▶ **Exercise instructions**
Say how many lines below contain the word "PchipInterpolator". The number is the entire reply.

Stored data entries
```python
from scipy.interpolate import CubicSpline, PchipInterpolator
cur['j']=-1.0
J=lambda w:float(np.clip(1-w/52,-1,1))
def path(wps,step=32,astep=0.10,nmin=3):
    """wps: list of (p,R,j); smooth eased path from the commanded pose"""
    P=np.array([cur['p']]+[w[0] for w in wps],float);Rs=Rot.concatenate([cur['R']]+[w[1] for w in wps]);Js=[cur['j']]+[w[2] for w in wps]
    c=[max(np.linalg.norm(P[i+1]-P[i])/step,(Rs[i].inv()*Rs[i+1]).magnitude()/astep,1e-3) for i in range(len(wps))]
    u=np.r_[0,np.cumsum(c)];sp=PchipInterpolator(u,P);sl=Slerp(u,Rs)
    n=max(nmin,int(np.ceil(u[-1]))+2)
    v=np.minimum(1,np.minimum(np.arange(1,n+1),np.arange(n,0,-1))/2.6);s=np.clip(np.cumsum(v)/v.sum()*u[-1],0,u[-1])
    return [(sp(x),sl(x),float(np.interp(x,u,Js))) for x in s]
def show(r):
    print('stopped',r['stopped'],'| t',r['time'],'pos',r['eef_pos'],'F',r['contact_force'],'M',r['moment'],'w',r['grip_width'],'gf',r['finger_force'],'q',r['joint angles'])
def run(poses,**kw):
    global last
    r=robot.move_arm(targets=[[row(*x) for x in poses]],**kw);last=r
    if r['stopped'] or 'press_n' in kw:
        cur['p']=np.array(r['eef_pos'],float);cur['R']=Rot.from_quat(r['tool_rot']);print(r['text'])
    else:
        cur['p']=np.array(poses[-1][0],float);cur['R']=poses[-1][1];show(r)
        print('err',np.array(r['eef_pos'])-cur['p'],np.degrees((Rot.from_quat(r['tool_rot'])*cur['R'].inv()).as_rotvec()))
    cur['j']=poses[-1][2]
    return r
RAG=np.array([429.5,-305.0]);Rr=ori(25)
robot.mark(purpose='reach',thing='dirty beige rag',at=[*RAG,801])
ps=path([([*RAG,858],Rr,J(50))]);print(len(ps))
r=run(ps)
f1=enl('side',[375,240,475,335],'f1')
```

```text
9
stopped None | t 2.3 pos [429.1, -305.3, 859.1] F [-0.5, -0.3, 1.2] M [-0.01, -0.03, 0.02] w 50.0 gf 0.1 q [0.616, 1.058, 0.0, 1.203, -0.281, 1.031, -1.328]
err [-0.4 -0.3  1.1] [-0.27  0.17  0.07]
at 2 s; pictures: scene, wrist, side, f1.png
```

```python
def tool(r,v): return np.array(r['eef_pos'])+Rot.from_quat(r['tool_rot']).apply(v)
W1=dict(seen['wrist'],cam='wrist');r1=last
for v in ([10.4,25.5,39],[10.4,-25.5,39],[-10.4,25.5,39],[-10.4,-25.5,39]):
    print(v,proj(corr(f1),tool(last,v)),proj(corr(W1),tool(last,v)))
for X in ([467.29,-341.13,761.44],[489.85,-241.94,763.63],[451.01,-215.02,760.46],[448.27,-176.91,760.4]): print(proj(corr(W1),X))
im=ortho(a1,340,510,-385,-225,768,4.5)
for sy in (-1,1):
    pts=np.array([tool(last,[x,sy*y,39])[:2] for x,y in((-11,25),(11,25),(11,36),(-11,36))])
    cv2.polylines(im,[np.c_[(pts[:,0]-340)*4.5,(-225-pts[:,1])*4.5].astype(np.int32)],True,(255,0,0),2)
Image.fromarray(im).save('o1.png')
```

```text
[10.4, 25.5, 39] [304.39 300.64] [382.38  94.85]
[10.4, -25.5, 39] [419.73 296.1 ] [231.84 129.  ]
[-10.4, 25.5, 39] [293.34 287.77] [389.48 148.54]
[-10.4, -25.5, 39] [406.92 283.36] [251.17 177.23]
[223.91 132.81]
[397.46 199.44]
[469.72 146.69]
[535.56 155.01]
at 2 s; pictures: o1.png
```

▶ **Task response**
2